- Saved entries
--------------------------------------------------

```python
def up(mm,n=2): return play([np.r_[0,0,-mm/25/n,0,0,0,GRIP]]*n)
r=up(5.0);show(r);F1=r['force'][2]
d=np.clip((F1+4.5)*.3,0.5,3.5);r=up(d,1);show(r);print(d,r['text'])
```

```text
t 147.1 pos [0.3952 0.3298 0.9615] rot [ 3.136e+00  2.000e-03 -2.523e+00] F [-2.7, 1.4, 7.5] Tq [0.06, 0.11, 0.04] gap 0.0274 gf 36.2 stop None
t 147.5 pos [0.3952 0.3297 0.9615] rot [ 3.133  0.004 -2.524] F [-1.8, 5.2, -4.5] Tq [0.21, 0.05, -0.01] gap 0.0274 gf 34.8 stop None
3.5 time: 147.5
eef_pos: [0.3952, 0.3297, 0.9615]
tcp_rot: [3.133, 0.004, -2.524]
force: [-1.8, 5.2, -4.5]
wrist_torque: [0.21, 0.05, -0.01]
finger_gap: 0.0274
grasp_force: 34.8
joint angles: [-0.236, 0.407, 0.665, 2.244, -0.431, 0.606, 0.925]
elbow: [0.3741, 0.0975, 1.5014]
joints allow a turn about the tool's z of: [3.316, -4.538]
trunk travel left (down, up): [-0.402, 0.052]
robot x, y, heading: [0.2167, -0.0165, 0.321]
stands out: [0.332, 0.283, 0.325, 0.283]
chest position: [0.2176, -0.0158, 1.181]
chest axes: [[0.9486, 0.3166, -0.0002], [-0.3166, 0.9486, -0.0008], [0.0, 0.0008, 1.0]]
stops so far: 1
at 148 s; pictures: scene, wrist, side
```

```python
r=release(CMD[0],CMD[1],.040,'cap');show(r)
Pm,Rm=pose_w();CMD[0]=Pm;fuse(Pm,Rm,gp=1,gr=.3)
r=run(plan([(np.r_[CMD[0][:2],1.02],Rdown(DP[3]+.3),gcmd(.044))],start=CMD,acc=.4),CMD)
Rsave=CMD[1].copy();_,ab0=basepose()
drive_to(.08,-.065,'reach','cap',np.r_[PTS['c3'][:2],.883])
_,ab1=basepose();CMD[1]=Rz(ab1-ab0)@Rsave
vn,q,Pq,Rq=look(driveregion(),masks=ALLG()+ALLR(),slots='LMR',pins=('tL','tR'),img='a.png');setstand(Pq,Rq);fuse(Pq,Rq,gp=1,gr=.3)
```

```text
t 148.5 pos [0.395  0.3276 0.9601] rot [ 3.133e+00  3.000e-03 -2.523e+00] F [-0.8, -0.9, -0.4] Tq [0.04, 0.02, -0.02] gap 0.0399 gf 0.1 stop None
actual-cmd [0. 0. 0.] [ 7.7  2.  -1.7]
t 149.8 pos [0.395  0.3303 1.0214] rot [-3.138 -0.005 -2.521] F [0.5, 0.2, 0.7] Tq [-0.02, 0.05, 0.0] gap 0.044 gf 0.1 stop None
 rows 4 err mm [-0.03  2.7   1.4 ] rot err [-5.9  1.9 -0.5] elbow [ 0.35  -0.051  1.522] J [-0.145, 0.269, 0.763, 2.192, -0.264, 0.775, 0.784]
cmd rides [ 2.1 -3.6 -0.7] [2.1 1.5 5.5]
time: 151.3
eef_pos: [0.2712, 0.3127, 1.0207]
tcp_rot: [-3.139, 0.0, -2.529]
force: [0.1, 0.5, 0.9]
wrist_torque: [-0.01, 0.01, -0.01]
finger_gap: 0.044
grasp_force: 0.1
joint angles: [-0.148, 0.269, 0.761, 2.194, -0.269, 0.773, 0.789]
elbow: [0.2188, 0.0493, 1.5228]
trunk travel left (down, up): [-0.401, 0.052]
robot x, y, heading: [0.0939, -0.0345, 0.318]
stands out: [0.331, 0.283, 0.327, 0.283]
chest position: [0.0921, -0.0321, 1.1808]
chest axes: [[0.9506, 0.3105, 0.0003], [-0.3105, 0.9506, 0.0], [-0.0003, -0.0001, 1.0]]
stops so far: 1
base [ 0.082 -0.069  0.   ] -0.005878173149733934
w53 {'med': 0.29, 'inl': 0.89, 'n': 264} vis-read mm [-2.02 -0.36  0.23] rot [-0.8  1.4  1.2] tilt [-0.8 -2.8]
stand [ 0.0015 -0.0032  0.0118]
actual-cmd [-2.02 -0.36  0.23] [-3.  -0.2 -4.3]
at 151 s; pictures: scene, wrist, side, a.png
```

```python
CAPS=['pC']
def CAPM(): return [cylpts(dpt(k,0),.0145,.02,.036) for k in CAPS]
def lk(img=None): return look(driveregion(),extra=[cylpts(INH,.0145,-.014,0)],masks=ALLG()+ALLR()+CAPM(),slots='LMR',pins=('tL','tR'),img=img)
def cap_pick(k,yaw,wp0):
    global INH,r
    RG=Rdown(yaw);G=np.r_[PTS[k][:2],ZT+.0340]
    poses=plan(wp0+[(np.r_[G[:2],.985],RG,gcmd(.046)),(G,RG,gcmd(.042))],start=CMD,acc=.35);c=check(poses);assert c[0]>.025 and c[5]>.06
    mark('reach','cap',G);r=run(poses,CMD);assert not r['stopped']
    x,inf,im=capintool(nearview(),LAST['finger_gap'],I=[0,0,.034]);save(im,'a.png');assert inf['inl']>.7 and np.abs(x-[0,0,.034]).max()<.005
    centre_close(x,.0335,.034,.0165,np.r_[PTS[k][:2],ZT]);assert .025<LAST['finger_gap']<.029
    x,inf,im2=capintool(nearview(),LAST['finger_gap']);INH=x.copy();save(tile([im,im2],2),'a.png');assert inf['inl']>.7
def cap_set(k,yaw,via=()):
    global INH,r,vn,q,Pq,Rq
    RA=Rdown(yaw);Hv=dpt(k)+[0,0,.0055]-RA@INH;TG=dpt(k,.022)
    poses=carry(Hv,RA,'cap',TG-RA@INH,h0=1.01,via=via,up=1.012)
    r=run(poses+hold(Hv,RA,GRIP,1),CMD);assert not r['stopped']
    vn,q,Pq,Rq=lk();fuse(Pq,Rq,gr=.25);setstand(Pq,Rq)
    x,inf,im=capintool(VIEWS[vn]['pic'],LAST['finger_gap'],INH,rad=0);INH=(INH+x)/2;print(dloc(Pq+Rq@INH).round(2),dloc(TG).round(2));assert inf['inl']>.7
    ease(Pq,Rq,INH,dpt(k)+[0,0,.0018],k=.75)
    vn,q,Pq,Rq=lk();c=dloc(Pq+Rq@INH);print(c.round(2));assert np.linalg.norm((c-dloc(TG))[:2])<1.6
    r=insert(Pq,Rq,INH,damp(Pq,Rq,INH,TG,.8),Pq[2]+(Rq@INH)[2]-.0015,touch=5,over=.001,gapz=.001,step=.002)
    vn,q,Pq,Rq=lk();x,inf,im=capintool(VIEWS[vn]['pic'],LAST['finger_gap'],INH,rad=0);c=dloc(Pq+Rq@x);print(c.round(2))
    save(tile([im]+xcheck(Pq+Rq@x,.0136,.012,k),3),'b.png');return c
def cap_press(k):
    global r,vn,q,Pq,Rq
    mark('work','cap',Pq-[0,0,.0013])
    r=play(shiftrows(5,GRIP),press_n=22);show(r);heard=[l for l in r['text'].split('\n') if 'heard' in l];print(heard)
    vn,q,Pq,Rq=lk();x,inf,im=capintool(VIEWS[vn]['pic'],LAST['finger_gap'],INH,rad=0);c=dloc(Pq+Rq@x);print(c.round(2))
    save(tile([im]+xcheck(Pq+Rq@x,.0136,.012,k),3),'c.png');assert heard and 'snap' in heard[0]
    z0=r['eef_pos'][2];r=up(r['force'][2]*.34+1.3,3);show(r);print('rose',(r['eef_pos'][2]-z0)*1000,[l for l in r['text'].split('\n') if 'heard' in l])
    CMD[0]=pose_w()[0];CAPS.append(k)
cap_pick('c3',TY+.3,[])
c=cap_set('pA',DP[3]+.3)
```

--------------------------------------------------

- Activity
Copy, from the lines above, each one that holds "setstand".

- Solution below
vn,q,Pq,Rq=look(driveregion(),masks=ALLG()+ALLR(),slots='LMR',pins=('tL','tR'),img='a.png');setstand(Pq,Rq);fuse(Pq,Rq,gp=1,gr=.3)
    vn,q,Pq,Rq=lk();fuse(Pq,Rq,gr=.25);setstand(Pq,Rq)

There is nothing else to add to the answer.